Господин Кюрпип возмутился.
- Вот я вам свой орган и пришлю, - вспылил он, бросился к выходу и врезался в стоящего у дверей Орвера. Удар был такой силы, что бедняга еще долго не мог перевести дух.
- Следующий! - взвизгнула булочница.
- Одну булку, пожалуйста, - выдавил из себя Орвер, потирая живот.
- Одна булка на четыре фунта для господина Лятюиля! - выкрикнула булочница.
- Нет! Нет! - простонал Орвер, - маленькую булочку!
- Хам! - рявкнула булочница и добавила, обращаясь к мужу: - Эй, Люсьен, займись-ка сеньором, чтоб впредь неповадно было.
Волосы на голове у Орвера зашевелились. Он рванул изо всех сил - прямо в витрину. Та не поддалась.
Он добежал до двери и выскочил на улицу. Оргия в булочной продолжалась. Детей обслуживал ученик пекаря.
- Ничего себе, - бурчал Орвер, стоя на тротуаре. - А если я предпочитаю выбирать сам? Нет, но булочница-то какова? С ее-то рожей...
Вдруг он вспомнил о кондитерской за мостом. Продавщице - семнадцать лет, губки бантиком, передничек с узорчиком... может, сейчас на ней, кроме этого передничка, ничего и нет...
Орвер быстро зашагал по направлению к кондитерской. Три раза он спотыкался и падал на спутавшиеся тела. Позы партнеров его даже не интересовали. Лишь при последнем столкновении он отметил, что их было пятеро.
- Рим, - прошептал он. - Quo Vadis! Fabiola! et cum spirito tuo!* Оргия! О!
Он потирал себе лоб; воспоминание о витрине распухло до размера голубиного яйца, причем добротно высиженного. Он все ускорял шаг - интимный дружок, натянув поводок, тащил его за собой, требуя поскорее спустить.
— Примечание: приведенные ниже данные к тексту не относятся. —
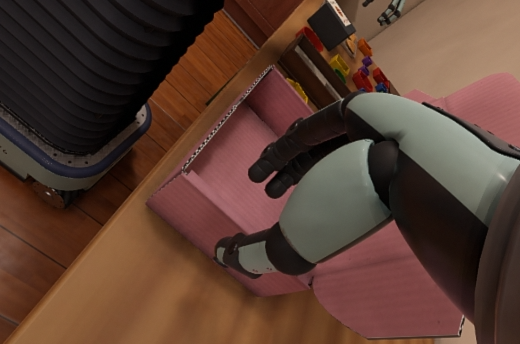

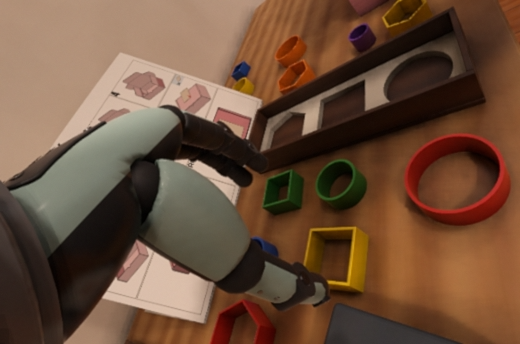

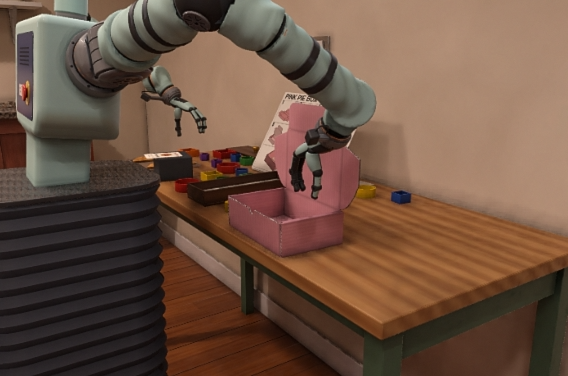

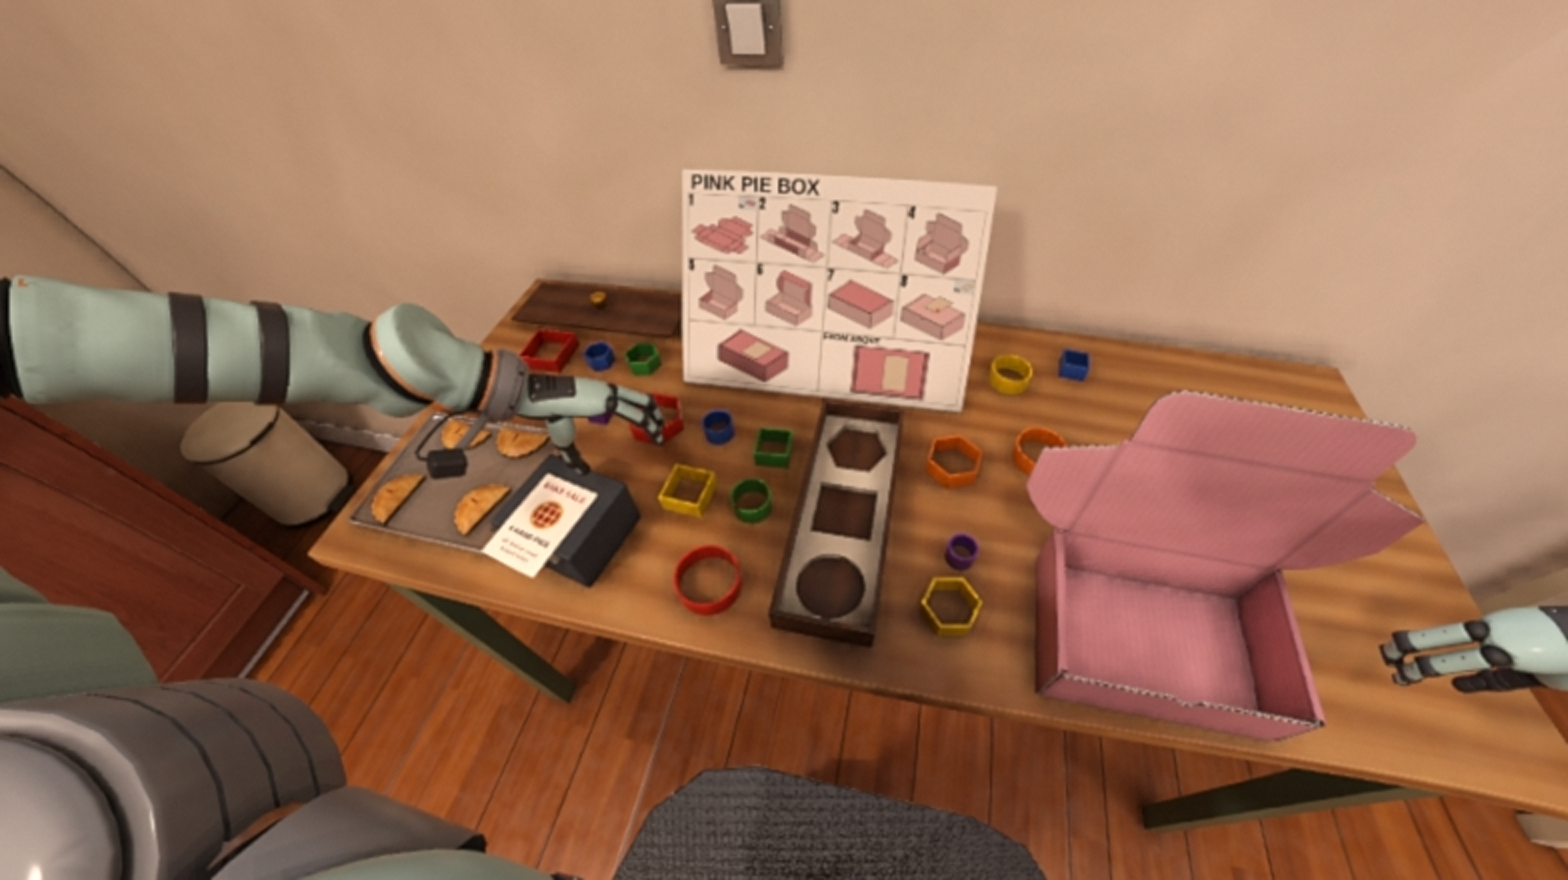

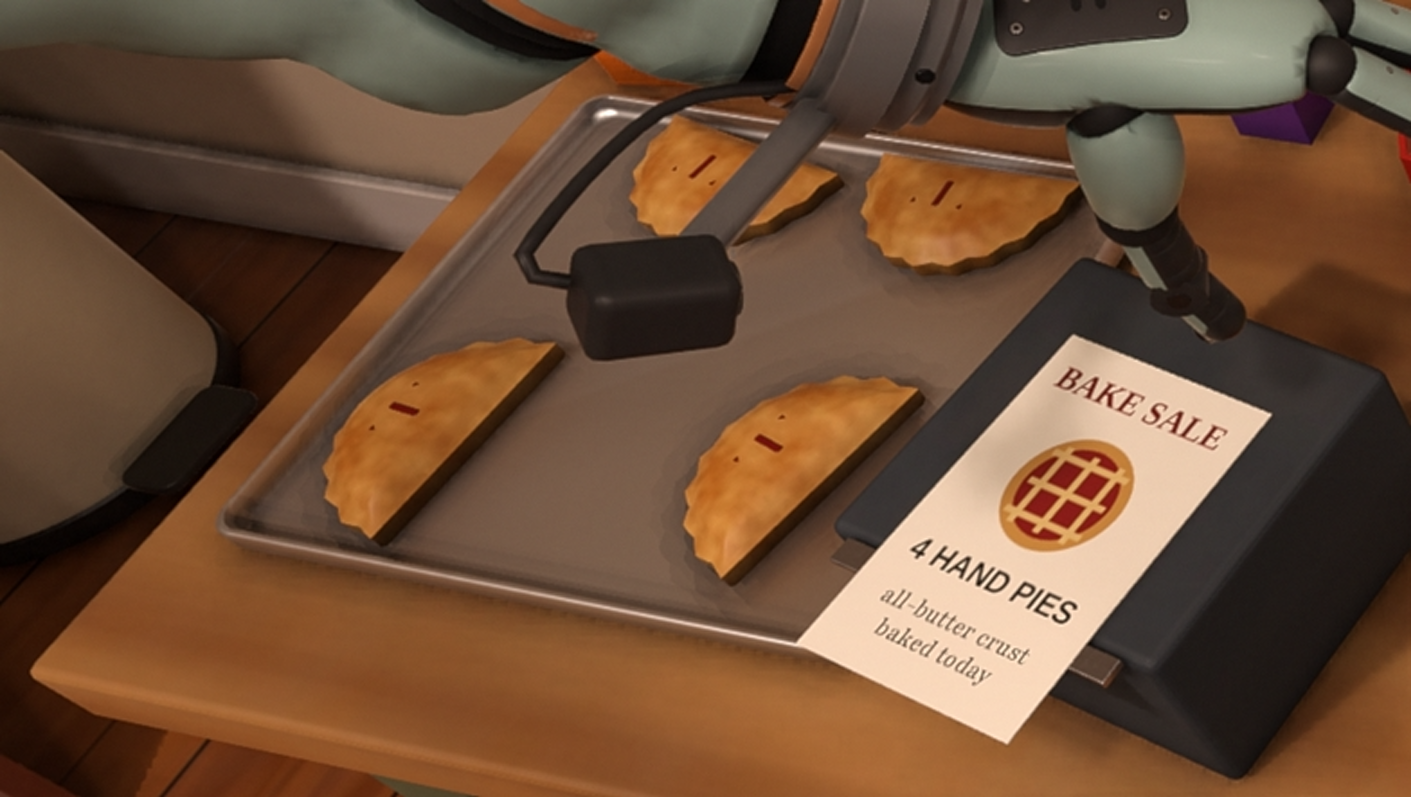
Он решил, что цель близка, и, ориентируясь на ощупь, пошел вдоль фасадов. По фанерному кружку с шурупом, который поддерживал одно из треснутых зеркал, он определил витрину антиквара. Через два дома - кондитерская.
Со всего ходу он налетел на неподвижное тело, обращенное к нему спиной. Он вскрикнул.
- Не толкайтесь, - произнес грубый голос, - и уберите-ка это от моей задницы подальше. А то так можно и в морду получить...
- Но... гм... да что вы, в самом деле? - смутился Орвер.
Он попытался обойти мужчину слева и опять с кем-то столкнулся.
- Ну что еще? - отозвался другой мужской голос.
- В очередь, как все.
Раздался громкий хохот.
- Что?! - оторопел Орвер.
- А то, - подтвердил третий голос, - вы, конечно же, пришли к Нелли.
- Да, - промямлил Орвер.
- В порядке очереди, - сказал мужчина. - Шестидесятым будете.
Орвер ничего не ответил. Он чувствовал себя глубоко несчастным.
Он ушел, даже не узнав, был ли на ней узорчатый передничек.
На первом же перекрестке он свернул налево. Ему навстречу шла женщина.